Les jours passent. L’attachante jeunesse de Hans l’Allemand, son côté Prince de Hom­bourg ténébreux, émeu­vent d’évidence Marie la serveuse et Suzy la coif­feuse. Pour sa part, il ne cache pas ses désil­lu­sions, et même son écœure­ment de sol­dat face aux tâch­es qui lui sont con­fiées : traduire les let­tres anonymes de dénon­ci­a­tion qui parvi­en­nent à la Kom­man­dan­tur ! Là, l’auteur exagère peut-être un peu : il y en avait certes, mais sans doute moins qu’il ne le laisse sup­pos­er. Tou­jours est-il qu’Hans voudrait bien, par politesse, ren­con­tr­er la grand-mère. Il est hors de ques­tion de lui don­ner accès à la cham­bre de l’aïeule. Et on ne peut pas remet­tre sans cesse cette ren­con­tre ; cela fini­rait par devenir suspect.
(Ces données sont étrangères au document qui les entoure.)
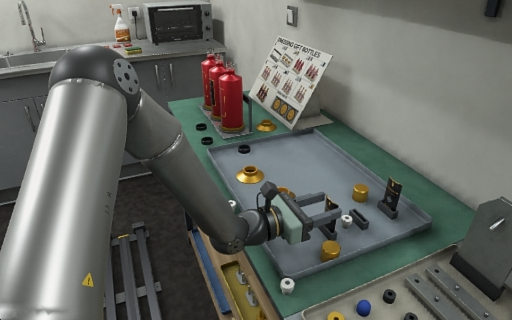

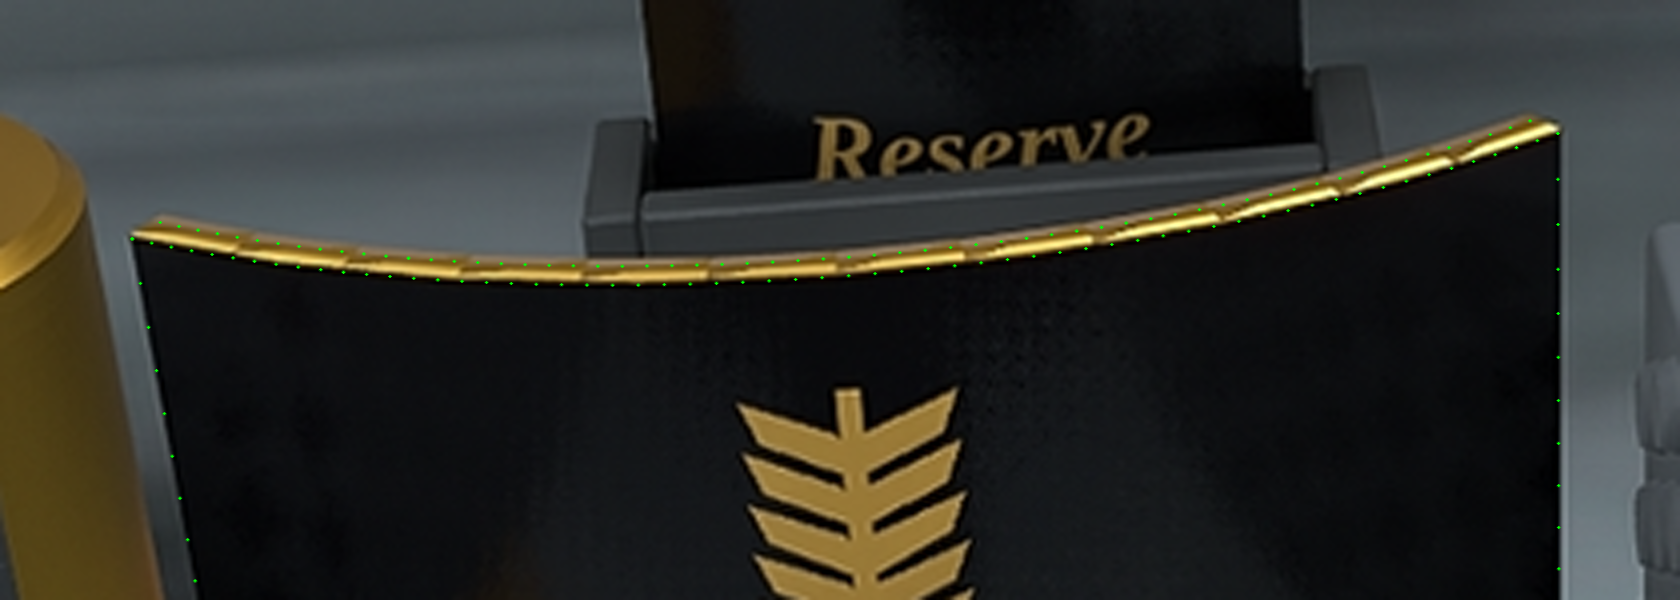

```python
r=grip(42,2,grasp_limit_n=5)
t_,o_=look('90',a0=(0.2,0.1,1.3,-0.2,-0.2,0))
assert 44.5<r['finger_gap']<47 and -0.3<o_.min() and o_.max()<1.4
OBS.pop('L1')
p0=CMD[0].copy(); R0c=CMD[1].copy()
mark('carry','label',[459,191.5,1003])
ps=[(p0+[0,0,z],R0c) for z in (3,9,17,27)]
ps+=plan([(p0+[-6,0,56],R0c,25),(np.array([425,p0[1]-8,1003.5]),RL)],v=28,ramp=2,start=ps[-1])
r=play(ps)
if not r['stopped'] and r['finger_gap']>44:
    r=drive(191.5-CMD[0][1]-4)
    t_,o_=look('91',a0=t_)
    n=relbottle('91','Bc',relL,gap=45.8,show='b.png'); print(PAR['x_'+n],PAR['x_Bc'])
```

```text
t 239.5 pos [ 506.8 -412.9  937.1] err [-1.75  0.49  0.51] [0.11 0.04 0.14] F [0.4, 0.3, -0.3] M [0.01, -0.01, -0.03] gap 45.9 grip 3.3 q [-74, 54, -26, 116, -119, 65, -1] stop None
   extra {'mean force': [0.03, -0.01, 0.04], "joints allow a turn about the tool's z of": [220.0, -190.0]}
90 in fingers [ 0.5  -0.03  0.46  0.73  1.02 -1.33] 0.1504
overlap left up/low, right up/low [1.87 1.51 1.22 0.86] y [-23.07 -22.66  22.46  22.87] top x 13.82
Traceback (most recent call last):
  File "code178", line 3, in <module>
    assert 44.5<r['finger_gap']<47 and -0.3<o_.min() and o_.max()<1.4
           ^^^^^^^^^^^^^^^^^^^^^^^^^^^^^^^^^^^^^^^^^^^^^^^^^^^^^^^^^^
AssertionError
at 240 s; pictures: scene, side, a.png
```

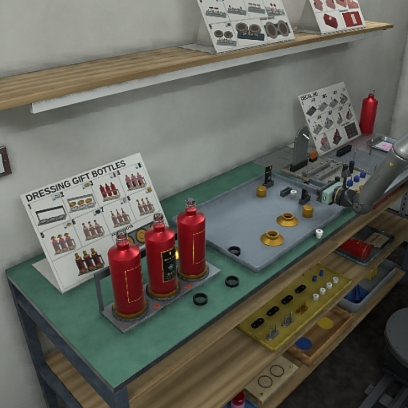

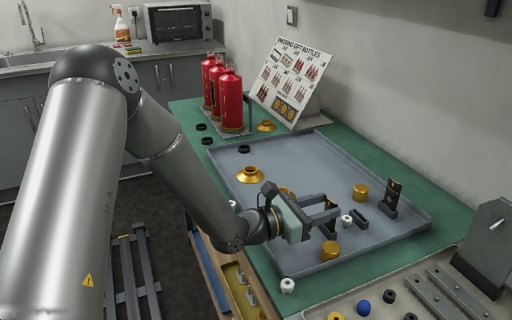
On monte un scé­nario, et prend alors place l’éblouissante évo­ca­tion de la bataille de Water­loo, réc­it mené avec un brio épous­tou­flant devant l’Allemand éber­lué, et un peu saoul, par Bernard déguisé en vieille dame fêtant ses cent qua­tre ans le jour même de l’anniversaire de cette bataille. Un morceau de bravoure valant sûre­ment le déplace­ment. Encore qu’à la fin, les choses tour­nent à l’aigre, après un rap­proche­ment entre Béréz­i­na et Stal­in­grad qui blesse pro­fondé­ment Hans dans son patri­o­tisme sincère, mais la douce Marie sauve la sit­u­a­tion pour le protéger.

Je ne vous livr­erai pas la fin de la pièce, sur­venant à la Libéra­tion, tout à fait inat­ten­due, et trag­ique de sur­croît : plusieurs s’y révè­lent en out­re tout autres qu’on aurait pu les croire au fil des jours. L’auteur aura su, avec une prodigieuse habileté, tein­ter de comique les aspects trag­iques de cette époque dif­fi­cile, sans qu’aucun de ses per­son­nages ne se dépar­tisse jamais du réal­isme de sa touchante, ou déce­vante, human­ité, dans le généreux comme dans le sor­dide. Du grand art, musi­cale­ment émou­vant de surcroît.

_____________
Rutaba­ga Swing, de Didi­er Schwartz, dans une mise en scène de Philippe Ogouz, à La Comédie des Champs-Élysées, 15, avenue Mon­taigne, 75008 Paris. Tél. : 01.53.23.99.19.